Volume kontrak antara negara-negara Timur Tengah dan eksportir Rusia meningkat secara signifikan pada 2011-14. Pada saat yang sama, Kozhanov mencatat, Rusia telah kembali ke pasar senjata di Mesir dan Irak, yang telah didominasi oleh perusahaan-perusahaan Amerika dalam beberapa tahun terakhir. Dua tahun lalu, Rusia menandatangani perjanjian untuk memasok Mesir dengan pesawat tempur MiG 29M2, helikopter serang Mi-35M, sistem rudal anti-pesawat S300 dan sistem rudal pantai Bastion senilai 3,5 miliar dolar. Selain itu, tahun lalu sebuah kontrak ditandatangani antara Kairo dan perusahaan Irkut untuk memasok 12 pesawat tempur Su-30K modern ke Mesir.
Pada bulan Mei, surat kabar Turki BirGun melaporkan bahwa negara-negara seperti Maroko, Aljazair dan Tunisia juga akan beralih ke senjata Rusia. Aljazair, misalnya, pada 2015 menandatangani perjanjian pembelian 12 pesawat tempur Su-32, pesawat angkut IL-76MD-90A dan helikopter serang Mi-28 seharga $500-600 juta.
Pada saat yang sama, ahli Chatam House menarik perhatian pada fakta bahwa perusahaan Rusia menjual senjata ke semua negara bagian di kawasan itu tanpa batasan, sementara perusahaan Amerika, misalnya, menangguhkan pasokan ke Bahrain pada 2011 sehingga pemerintah tidak akan menekan protes oposisi. selama Musim Semi Arab. Demikian juga, mereka dihentikan pada 2013-14. penjualan senjata ke Mesir untuk menekan Kairo.
Pengiriman senjata Amerika yang sangat hati-hati dan lambat ke Irak pada saat Baghdad sangat membutuhkan peralatan militer untuk mengusir serangan ISIS, yang dilarang di Rusia, menunjukkan kepada negara-negara Timur Tengah bahwa hegemoni Washington di wilayah ini telah berakhir.
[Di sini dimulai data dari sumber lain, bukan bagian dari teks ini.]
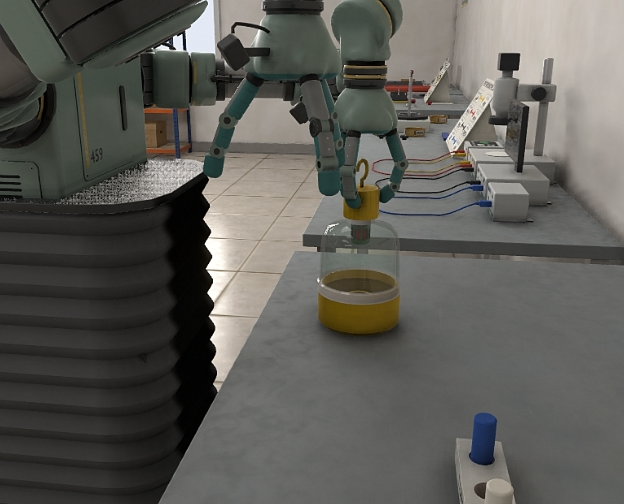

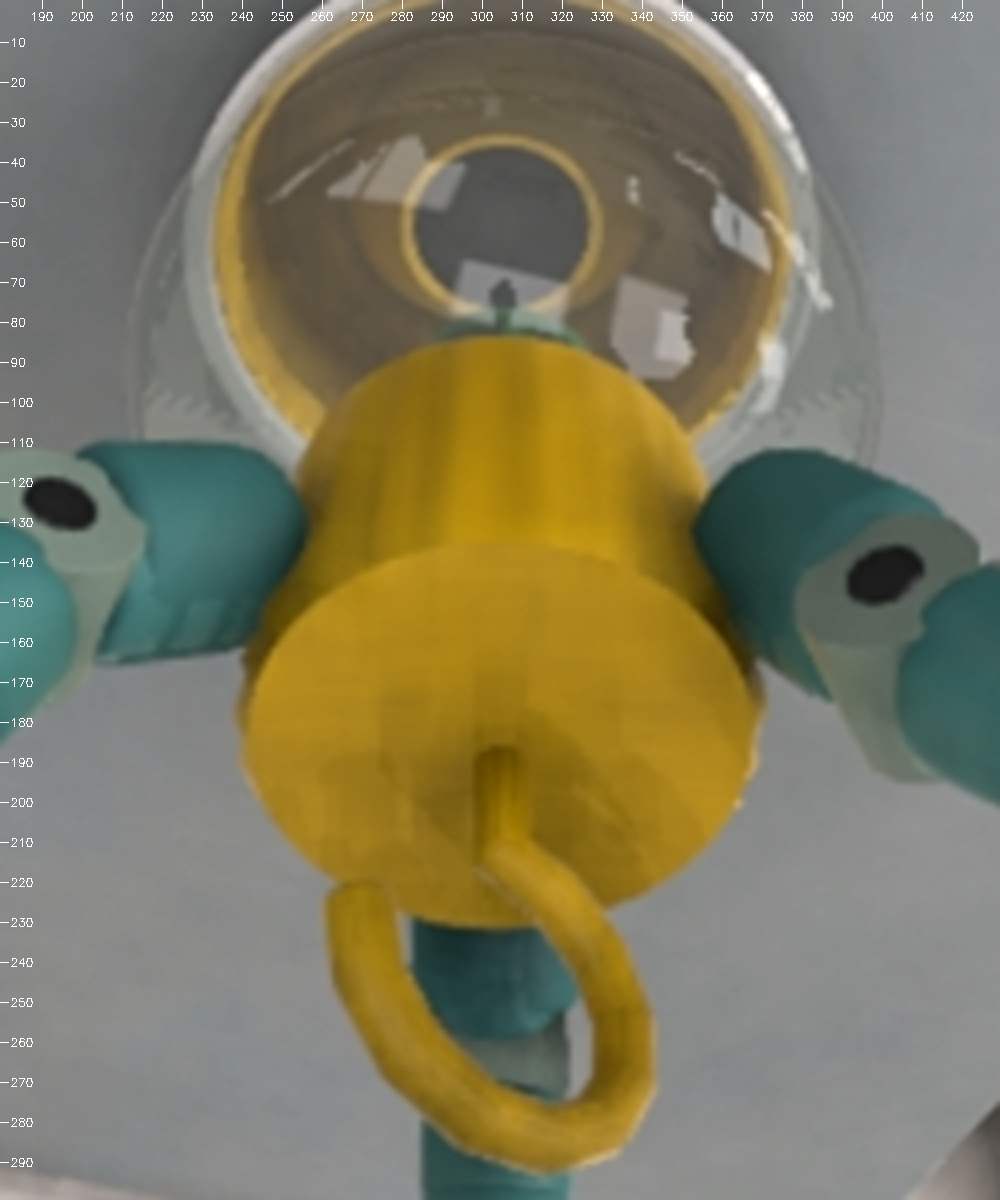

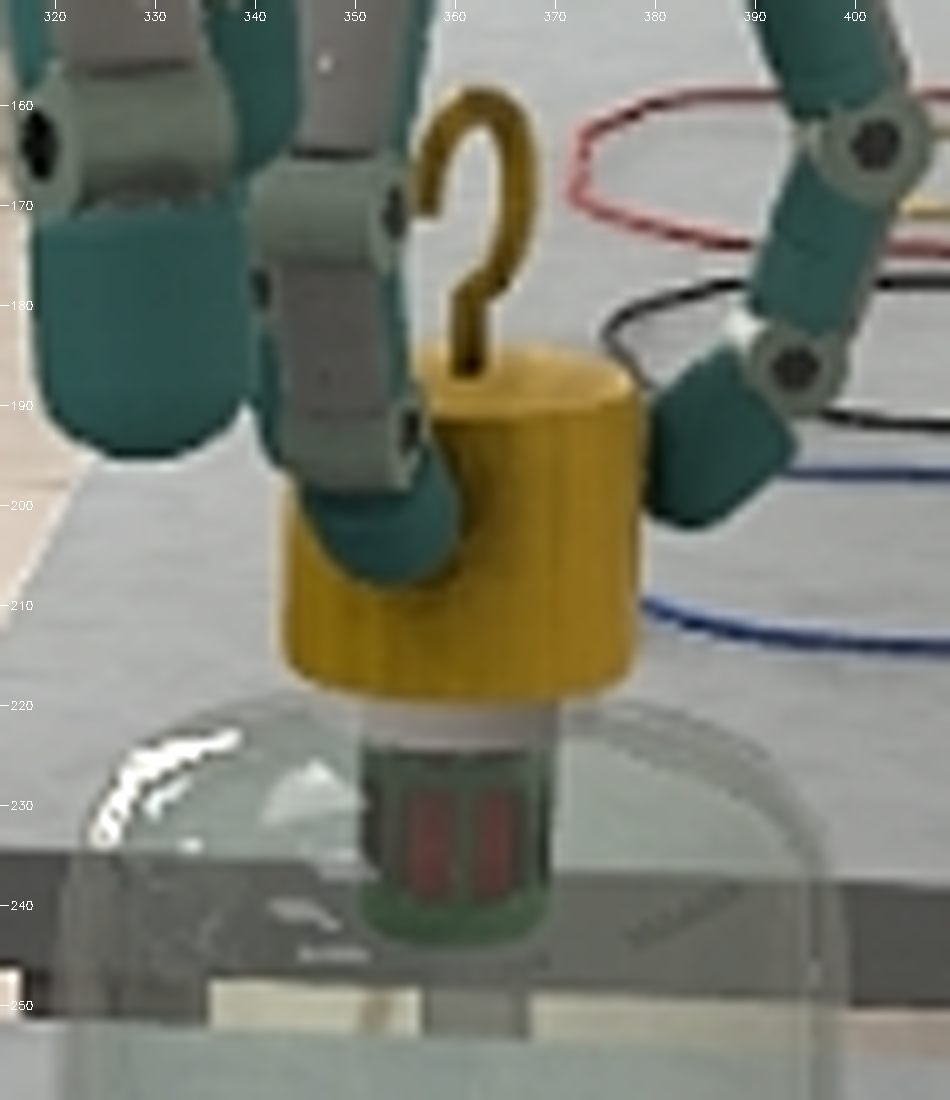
Tentu saja, minat Moskow pada ekspor senjata, tegas Kozhanov, tidak hanya bersifat ekonomi. Dengan bantuan penjualan senjata, Rusia berusaha, bukannya tanpa keberhasilan, untuk mengubah keseimbangan kekuatan di kawasan itu. Dia telah mencoba ini sebelumnya. Misalnya, keputusan untuk tidak menjual rudal S-300 ke Suriah pada tahun 2012 meningkatkan hubungan dengan Israel, dan pengiriman rudal ke Iran tahun ini membantu membawa dialog antara Moskow dan Teheran ke tingkat baru yang lebih tinggi.
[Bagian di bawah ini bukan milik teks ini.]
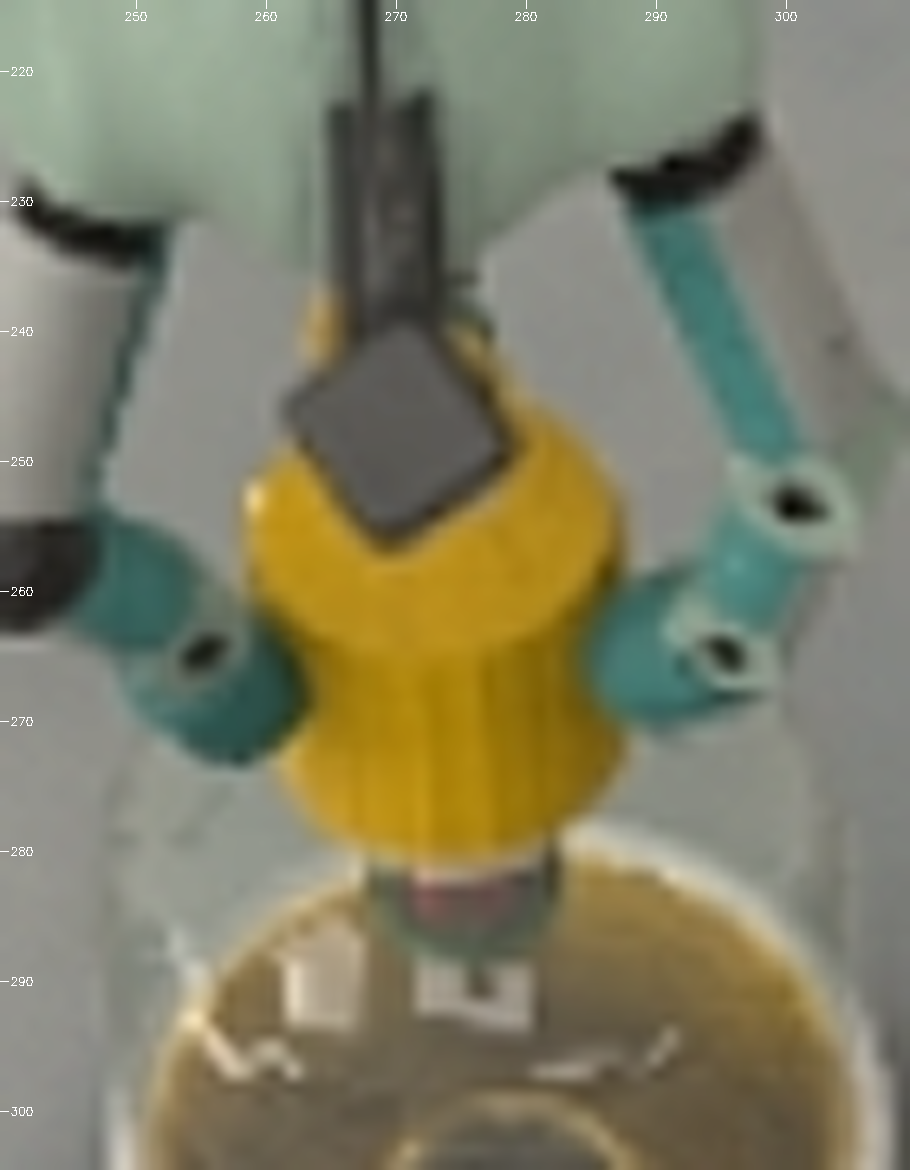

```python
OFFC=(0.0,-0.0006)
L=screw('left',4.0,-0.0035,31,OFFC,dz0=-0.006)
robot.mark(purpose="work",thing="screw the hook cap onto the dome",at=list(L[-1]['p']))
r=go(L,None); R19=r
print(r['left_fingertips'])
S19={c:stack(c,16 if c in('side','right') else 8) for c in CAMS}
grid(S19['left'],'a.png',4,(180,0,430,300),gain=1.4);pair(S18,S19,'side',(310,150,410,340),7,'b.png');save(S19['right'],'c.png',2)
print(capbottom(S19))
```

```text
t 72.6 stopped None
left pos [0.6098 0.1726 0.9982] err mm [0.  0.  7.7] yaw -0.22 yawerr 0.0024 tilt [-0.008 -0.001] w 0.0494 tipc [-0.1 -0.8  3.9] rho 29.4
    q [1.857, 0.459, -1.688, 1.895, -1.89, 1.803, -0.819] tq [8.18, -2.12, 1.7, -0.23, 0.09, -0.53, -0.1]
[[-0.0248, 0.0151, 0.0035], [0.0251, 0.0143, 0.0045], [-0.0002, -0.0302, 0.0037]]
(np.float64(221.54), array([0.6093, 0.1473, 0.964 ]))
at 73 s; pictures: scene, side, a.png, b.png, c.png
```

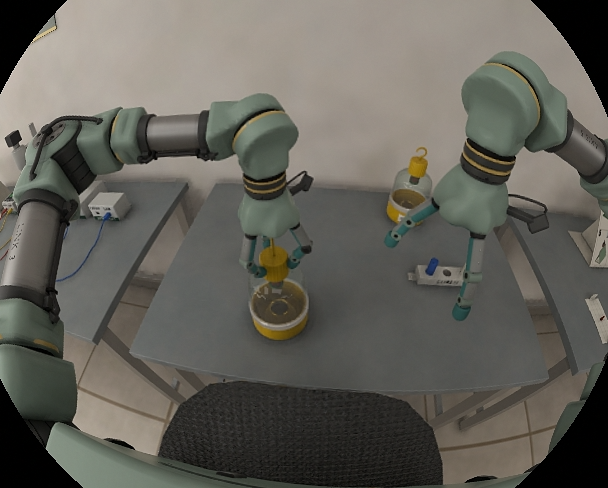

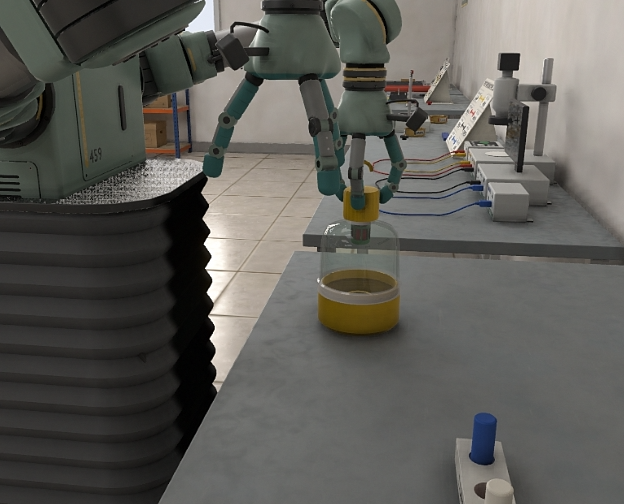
Bagian pasti dari Timur Tengah dalam struktur ekspor senjata Rusia tidak diketahui. Kisaran perkiraan sangat luas - dari 8, 2 hingga 37, 5% (1, 2 - 5, 5 miliar dolar). Terlepas dari keberhasilan nyata yang dicapai dalam beberapa tahun terakhir, posisi Rusia di pasar senjata Timur Tengah belum bisa disebut tak tergoyahkan. Dalam hal ini, kesulitan kompleks industri militer Rusia dan krisis ekonomi memiliki efek negatif.
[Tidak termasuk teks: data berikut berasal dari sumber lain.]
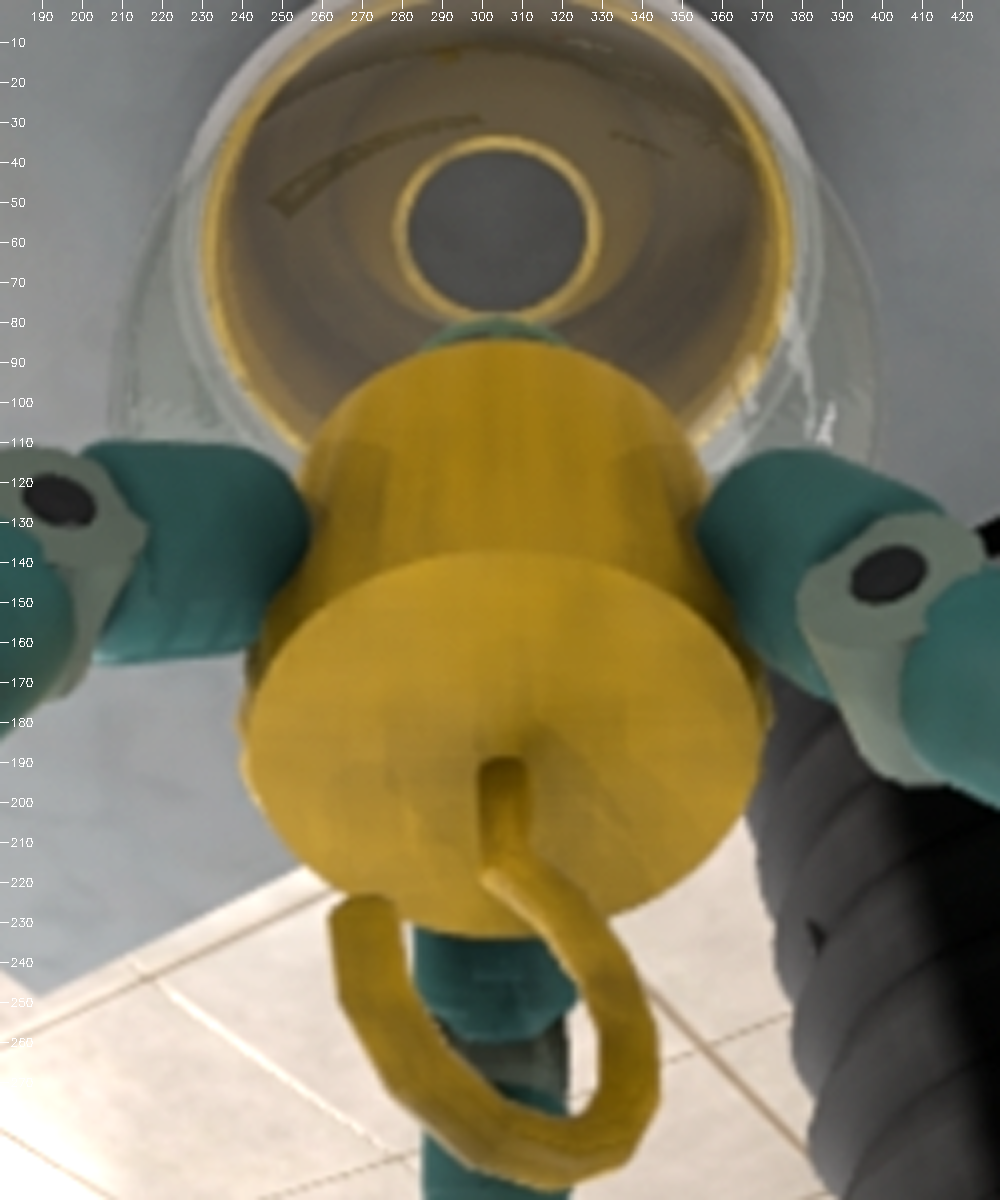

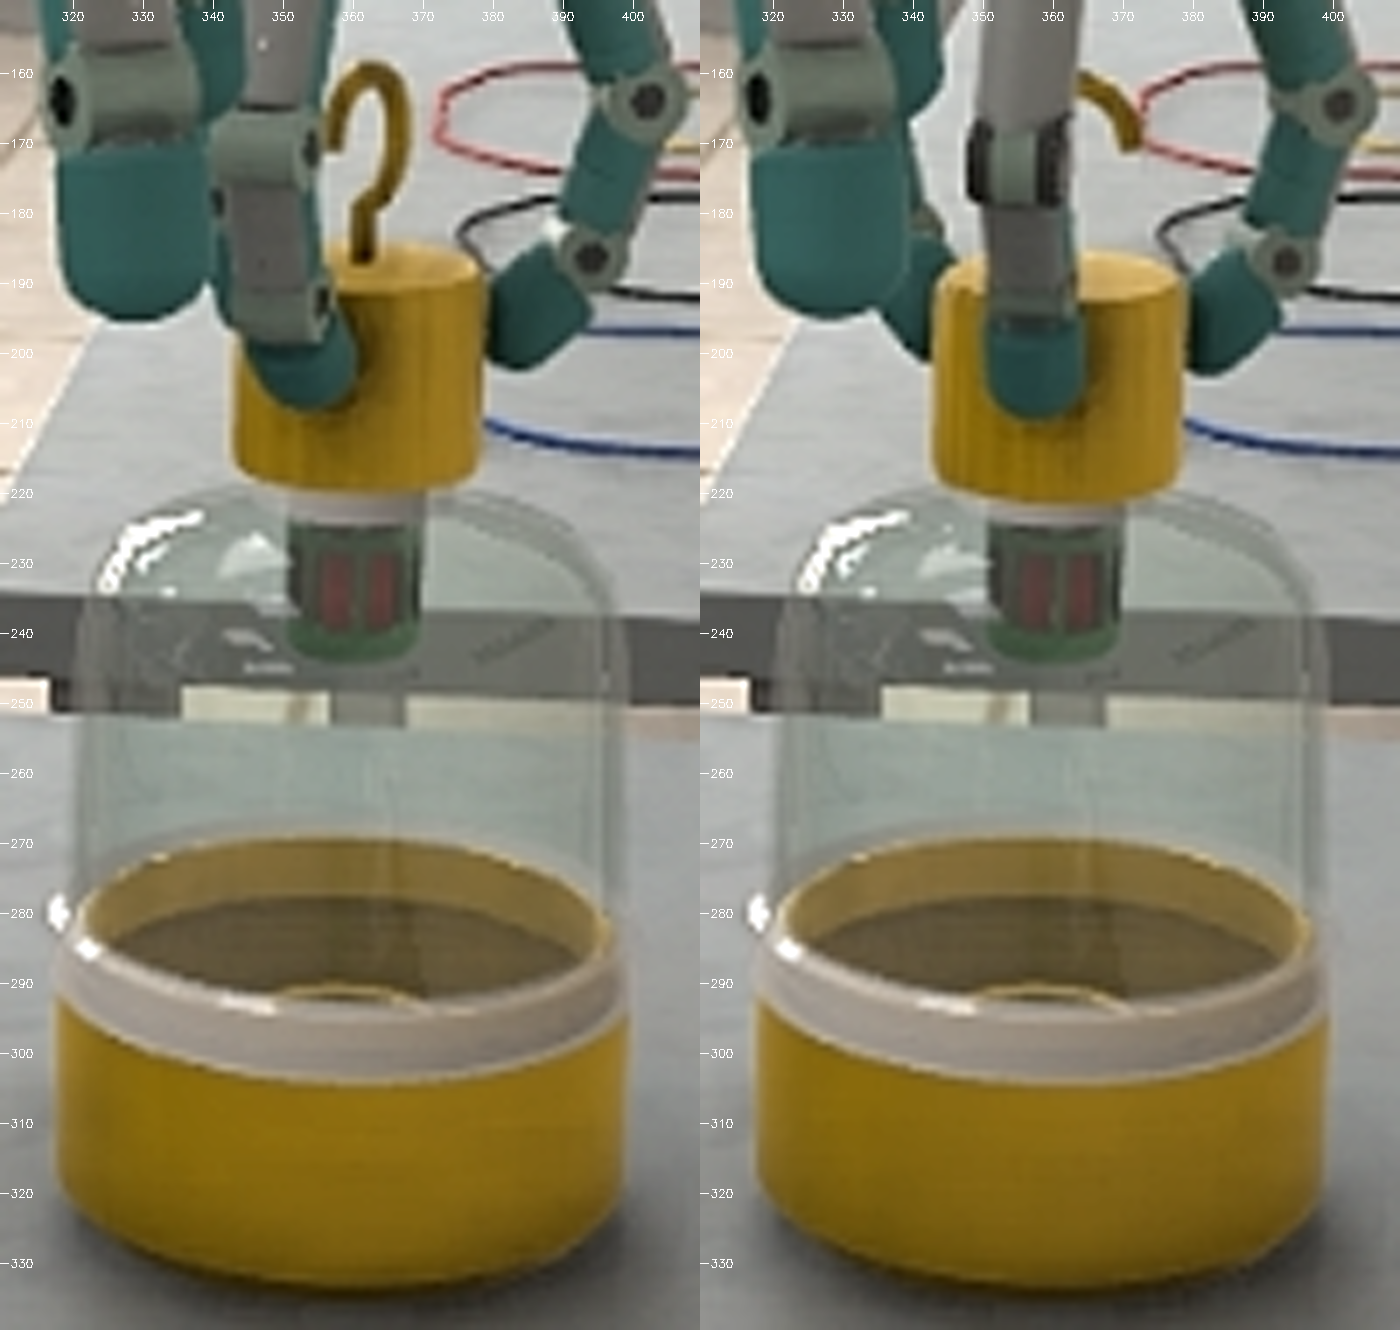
Perdagangan senjata baik secara geopolitik juga dalam hal “mengikat” pembeli dengan penjual untuk waktu yang lama, karena peralatan yang dibeli perlu dipantau, perlu diperbaiki dan dimodernisasi, perlu suku cadang, dan sebagainya. Ini berarti bahwa kembalinya Rusia ke Timur Tengah telah terjadi dan hampir tidak ada orang yang bisa menyingkirkannya dari sana di tahun-tahun mendatang, simpul China Daily.